Clear Sky Science · en
Investigation on the cutting-infiltration integrated strategy based on medical waterjet for targeted drug delivery
Gentler Cuts for Safer Surgery
Modern surgery still relies heavily on sharp metal tools and needles that can damage healthy tissue and cause pain, bruising, and slow healing. This paper explores a new approach: using a fine, high-speed water jet that can cut soft tissue while at the same time delivering pain‑relieving drugs deep into the wound. The goal is to make operations more precise, less traumatic, and potentially less painful—without adding extra steps for the surgeon.
A Knife Made of Water
The researchers designed a specialized medical device that turns pressurized fluid into a very thin, fast jet capable of cutting soft tissues such as muscle and fat. Unlike a scalpel, this jet can also carry dissolved drugs. The core idea is that the center of the jet has enough force to slice tissue, while the surrounding fluid slows down at the cut and is pushed sideways into nearby spaces between cells. By mixing an anesthetic (or, in the experiments, dye that mimics it) into the fluid, the same motion that makes the cut also drives the drug into the tissue around it, potentially numbing the area as the surgeon works.

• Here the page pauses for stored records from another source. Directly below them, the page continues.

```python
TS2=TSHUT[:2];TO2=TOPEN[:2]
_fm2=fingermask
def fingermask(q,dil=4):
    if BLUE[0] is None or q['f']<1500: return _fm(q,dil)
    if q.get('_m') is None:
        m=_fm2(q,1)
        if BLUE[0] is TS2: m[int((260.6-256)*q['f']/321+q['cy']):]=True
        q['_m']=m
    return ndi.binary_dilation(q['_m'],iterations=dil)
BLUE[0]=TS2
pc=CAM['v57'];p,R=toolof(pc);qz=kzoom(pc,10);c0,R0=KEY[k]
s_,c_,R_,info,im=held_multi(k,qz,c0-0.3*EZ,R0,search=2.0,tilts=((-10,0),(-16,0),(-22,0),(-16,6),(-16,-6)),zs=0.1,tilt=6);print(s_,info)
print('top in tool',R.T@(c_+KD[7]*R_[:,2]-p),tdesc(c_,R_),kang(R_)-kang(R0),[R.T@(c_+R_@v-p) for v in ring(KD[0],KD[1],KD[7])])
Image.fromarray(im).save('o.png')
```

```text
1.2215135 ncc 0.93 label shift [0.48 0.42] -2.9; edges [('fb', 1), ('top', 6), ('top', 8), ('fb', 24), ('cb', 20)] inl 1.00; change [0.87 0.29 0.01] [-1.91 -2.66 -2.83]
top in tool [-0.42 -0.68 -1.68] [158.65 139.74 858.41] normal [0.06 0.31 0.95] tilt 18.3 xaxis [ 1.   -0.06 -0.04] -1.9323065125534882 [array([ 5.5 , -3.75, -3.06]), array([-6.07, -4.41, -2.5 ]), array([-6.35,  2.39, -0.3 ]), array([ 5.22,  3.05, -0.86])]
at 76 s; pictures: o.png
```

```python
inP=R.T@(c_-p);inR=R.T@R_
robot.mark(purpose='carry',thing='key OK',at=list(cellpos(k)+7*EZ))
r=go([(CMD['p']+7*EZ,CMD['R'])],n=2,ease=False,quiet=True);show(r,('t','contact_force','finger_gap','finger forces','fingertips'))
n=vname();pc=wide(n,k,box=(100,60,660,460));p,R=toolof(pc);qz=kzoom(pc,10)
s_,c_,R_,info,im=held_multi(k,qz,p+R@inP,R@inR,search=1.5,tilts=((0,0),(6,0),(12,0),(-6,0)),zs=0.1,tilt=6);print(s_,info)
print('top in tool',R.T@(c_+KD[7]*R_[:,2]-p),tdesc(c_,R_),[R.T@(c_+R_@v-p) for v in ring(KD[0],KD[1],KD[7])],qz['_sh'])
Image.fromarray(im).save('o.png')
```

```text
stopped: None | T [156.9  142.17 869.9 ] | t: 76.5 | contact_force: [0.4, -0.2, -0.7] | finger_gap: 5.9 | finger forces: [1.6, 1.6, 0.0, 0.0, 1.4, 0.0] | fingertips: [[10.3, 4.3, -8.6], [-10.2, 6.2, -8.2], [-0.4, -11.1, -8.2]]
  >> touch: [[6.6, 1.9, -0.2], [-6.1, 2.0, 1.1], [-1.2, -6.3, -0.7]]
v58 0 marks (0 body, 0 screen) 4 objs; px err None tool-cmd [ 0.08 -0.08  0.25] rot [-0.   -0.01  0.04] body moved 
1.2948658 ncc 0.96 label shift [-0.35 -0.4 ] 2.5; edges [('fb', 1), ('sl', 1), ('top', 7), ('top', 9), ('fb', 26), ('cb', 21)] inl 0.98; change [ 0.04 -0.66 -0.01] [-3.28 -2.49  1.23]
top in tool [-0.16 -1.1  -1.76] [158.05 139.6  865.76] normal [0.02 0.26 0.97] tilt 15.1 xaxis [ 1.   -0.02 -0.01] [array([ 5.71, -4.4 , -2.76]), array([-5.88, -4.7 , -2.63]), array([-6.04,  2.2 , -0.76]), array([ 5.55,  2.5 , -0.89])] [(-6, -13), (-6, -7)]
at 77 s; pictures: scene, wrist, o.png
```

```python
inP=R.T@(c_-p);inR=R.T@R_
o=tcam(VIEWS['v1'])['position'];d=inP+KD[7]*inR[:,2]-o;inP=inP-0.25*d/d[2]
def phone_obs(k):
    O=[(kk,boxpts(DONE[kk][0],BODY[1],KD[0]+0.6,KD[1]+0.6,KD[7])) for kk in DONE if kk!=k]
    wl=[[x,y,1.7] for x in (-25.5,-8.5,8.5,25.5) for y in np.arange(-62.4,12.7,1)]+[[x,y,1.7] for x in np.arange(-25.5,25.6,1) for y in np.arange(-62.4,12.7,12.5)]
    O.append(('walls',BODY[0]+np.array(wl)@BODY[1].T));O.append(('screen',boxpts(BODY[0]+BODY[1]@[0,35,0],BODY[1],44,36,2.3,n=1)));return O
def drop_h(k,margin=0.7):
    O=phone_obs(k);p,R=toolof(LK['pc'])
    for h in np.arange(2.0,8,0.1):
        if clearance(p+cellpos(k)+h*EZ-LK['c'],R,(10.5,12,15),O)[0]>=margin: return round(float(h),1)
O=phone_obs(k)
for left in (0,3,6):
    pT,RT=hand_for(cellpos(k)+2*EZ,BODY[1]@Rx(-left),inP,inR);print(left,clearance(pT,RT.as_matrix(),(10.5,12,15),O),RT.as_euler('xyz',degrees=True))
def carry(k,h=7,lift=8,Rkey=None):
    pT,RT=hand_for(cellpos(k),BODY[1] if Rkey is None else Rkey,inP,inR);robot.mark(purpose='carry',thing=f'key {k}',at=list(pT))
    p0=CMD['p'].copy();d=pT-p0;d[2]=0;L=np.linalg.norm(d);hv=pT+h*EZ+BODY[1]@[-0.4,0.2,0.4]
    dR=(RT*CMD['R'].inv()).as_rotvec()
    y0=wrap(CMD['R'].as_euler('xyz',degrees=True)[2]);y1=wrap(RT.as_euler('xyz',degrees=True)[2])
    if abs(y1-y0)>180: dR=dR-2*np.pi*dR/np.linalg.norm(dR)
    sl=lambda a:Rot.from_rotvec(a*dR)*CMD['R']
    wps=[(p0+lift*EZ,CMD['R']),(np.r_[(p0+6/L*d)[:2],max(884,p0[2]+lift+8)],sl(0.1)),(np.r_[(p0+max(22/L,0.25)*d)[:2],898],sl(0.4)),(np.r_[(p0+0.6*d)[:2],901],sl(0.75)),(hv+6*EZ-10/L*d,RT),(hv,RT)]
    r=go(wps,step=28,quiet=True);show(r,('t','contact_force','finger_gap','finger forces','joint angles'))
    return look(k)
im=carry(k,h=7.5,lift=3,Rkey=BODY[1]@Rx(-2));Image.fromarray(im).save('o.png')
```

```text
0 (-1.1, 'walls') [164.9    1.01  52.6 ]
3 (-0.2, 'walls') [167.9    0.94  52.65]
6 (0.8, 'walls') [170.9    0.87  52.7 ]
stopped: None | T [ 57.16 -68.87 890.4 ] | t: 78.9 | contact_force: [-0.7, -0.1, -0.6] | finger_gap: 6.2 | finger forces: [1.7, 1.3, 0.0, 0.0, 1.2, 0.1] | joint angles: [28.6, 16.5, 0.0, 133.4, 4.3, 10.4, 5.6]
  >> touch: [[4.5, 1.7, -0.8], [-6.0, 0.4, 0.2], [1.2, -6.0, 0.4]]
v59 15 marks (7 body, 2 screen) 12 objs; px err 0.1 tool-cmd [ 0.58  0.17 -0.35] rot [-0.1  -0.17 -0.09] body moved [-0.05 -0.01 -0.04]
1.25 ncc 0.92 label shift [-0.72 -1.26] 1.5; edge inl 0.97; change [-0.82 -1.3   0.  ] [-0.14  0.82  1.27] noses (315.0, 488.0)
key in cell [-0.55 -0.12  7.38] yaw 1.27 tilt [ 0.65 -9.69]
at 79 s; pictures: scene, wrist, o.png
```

Testing on Real Animal Tissue
To see whether this concept works, the team built a laboratory setup using high‑pressure gas to power the water jet and tested it on freshly collected pig muscle and fat. They varied two main settings: how hard the jet hits (pressure) and how wide the nozzle is. They then measured how deep the jet cut and how far the dyed “drug” spread within the tissue. In a second series of tests, they compared the microscopic appearance of cuts made by the water jet with those made by a standard scalpel, looking for signs of tearing or crushed cells. Finally, they used advanced photoacoustic imaging—a technique that converts light absorption into ultrasound signals—to reconstruct how the dye spread in three dimensions inside muscle after cutting.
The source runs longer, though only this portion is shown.